Justice Department probe of airlines is too little, too late
Faced with an American public fed up with cattle-car dense seating, extra fees for checked baggage, and perceived poor service from overworked airline employees, the Department of Justice is launching an antitrust probe of the industry, complete with subpoenas. This is likely to be fruitless, because the airline industry has been allowed to merge itself into an oligopoly that doesn’t need to illicitly coordinate in order to keep a lid on capacity.
The real problem is that United was allowed to merge with Continental, Delta with Northwest, and American with U.S. Airways, reducing competition to an oligopolistic situation, under which the Big Three along with Southwest control 80% of the domestic air travel market. Those mergers never should have been allowed to take place.
Bloomberg reports:
U.S. airlines face an antitrust investigation by the Justice Department into whether they are discussing how to control the supply of seats, a crucial factor in determining fares.
American Airlines Group Inc. and Southwest Airlines Co. confirmed receiving Justice Department requests for details of conversations, meetings and conferences where industry capacity was discussed. The department said an inquiry was under way into possible coordination among carriers but wouldn’t give details.

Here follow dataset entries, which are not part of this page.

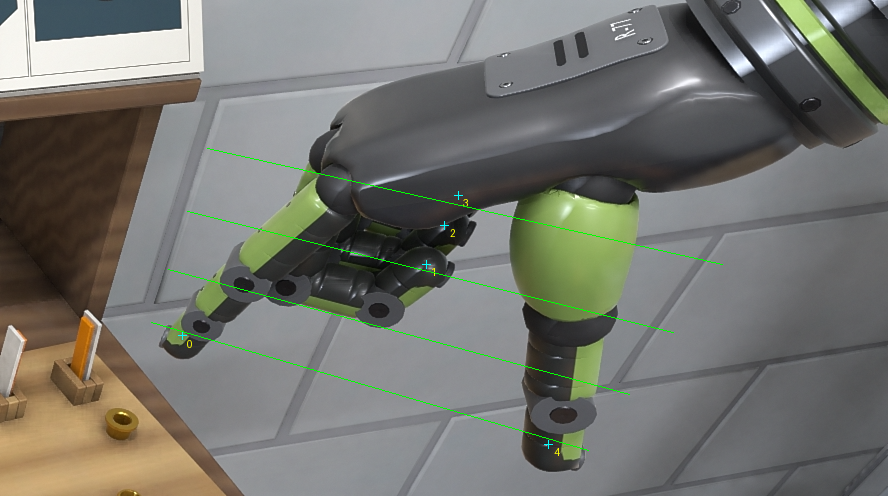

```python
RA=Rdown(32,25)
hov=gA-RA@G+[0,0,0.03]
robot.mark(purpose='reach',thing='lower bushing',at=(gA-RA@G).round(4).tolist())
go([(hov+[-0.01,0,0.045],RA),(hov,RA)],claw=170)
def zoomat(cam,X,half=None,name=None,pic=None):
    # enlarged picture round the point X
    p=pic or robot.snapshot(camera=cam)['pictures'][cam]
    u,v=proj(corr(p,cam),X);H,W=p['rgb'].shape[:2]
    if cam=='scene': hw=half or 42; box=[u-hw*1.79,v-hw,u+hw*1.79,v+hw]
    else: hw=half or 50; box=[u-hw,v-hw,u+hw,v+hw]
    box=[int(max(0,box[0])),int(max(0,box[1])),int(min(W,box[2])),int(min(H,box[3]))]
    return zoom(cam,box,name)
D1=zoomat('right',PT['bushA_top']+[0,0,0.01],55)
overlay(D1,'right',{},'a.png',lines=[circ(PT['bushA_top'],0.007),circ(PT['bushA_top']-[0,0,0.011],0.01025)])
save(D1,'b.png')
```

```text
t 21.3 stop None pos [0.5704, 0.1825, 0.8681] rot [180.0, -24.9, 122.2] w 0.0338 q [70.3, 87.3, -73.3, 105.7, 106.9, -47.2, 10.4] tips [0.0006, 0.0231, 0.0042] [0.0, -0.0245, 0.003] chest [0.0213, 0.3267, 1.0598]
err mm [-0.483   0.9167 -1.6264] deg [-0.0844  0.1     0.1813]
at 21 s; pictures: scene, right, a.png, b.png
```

Airfare decisions normally are among the most closely guarded secrets at airlines before they’re announced, and upon announcement they trigger intense scrutiny by competitors and bargain-hunting travelers. The Bloomberg U.S. Airlines Index tumbled immediately after the probe was disclosed, then pared its decline to 2 percent.
“I certainly haven’t seen any outward signs of collusion,” said Joe Denardi, an analyst with Stifel Financial Corp. in Baltimore. He questioned the Justice Department’s timing in bringing an inquiry when in fact airlines have been adding more capacity than many investors would like to see.

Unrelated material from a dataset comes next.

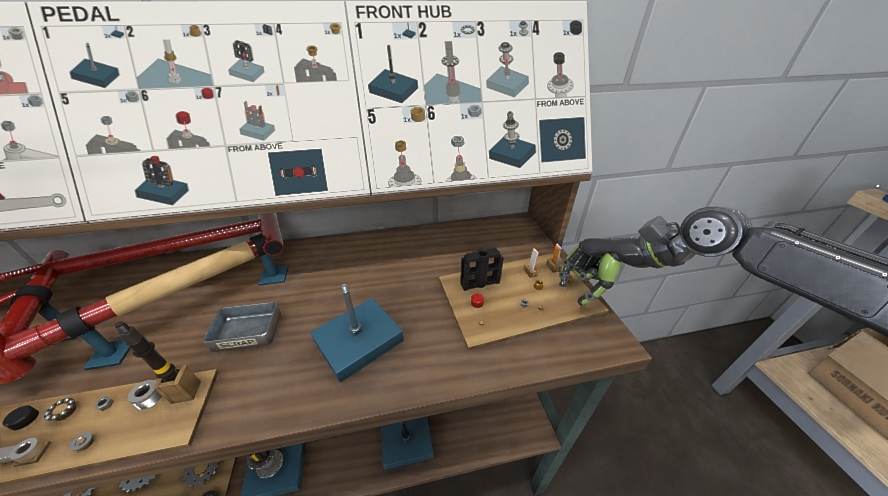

When the domestic airline industry had ten or more major carriers, competition was a free-for-all, with carriers taking risks in adding planes and markets in hope of grabbing traffic from rivals. With just four big carriers, they can keep a close eye on each other and exercise capacity discipline. The underlying economic reality is that once the door on an airplane at the gate is closed, unsold seats become worthless. In business jargon, derived from the fish industry, this is called “sell it or smell it.” The inability to inventory the product puts a premium on selling the last few seats at whatever the market will bear. When there are a lot of carriers, there will be a temptation to go for those last remaining passengers (and remember that demand is elastic – when fares go down, more people decide to fly instead of drive, or take trips they wouldn’t take if fare were higher).
By resisting the impulse to add a lot of flights, airlines are able to charge higher average fares, keep empty seats to a minimum, and make a good return for shareholders. Having only three other major competitors to keep an eye on vastly simplifies the process of avoiding excess capacity additions. You don’t need to call airline x and say anything. Just stop adding a lot of planes and seats, and watch what the other three competitors are doing, market by market. This is very basic oligopoly behavior. And we have allowed an oligopoly to be merged into existence.

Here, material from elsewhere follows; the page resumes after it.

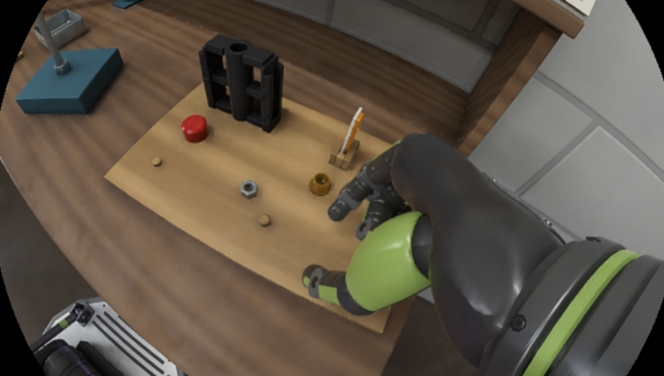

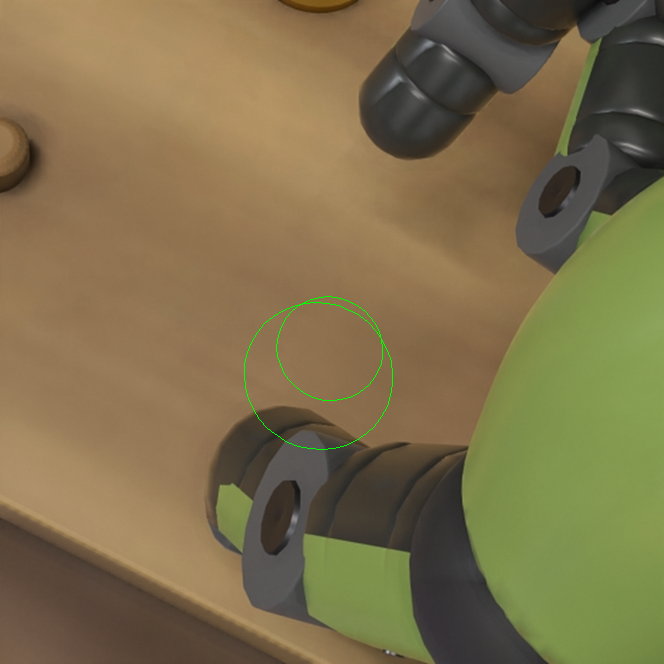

That said, the other 20% of the domestic market features a bunch of upstarts, including Frontier, Allegiant, Spirit, and Alaska, who play by a different set of rules, and who are generally gaining market share. Alaska is a special case, and I may write about it separately, but the other three are known in the industry as ULCC – ultra low cost carriers, who charge very low fares, pay their staff less than the majors, and charge for everything. On Frontier, you pay a buck for water and must pay for carry-on baggage, for instance, as well as for reserving a seat.
It is almost certainly too late to undo the mergers. And unless the airlines have been unbelievably stupid, I don’t think the feds will find any evidence of overt collusion. So I doubt that this probe will go any farther. But it will make headlines, and allow pols like Sen. Chuck Schumer to denounce ruthless capitalists, and impose a lot of legal fees on the carriers.
Meanwhile, airlines like Allegiant, Spirit, and Frontier will continue to pick up market share.
I am old enough to have enjoyed what some call the golden age of air travel. On average, almost half the seats were empty. Staff were paid well. Meals were even okay. But I also remember that fares were about the same as today, not in inflation-adjusted dollars, but in absolute dollars. Sometimes even more. Oh, and the airline industry was overall quite unprofitable.
I mourn the loss of all the vanished names of the airline industry: Continental, Northwest, U.S. Airways, TWA, even Braniff (which flamed out in a misbegotten expansion) and even more ancient carriers like Northeast. If the DoJ wanted a non-oligopolistic industry, it should have stopped the last round of mergers. Looking for collusion now is like closing the barn door after the horses have left.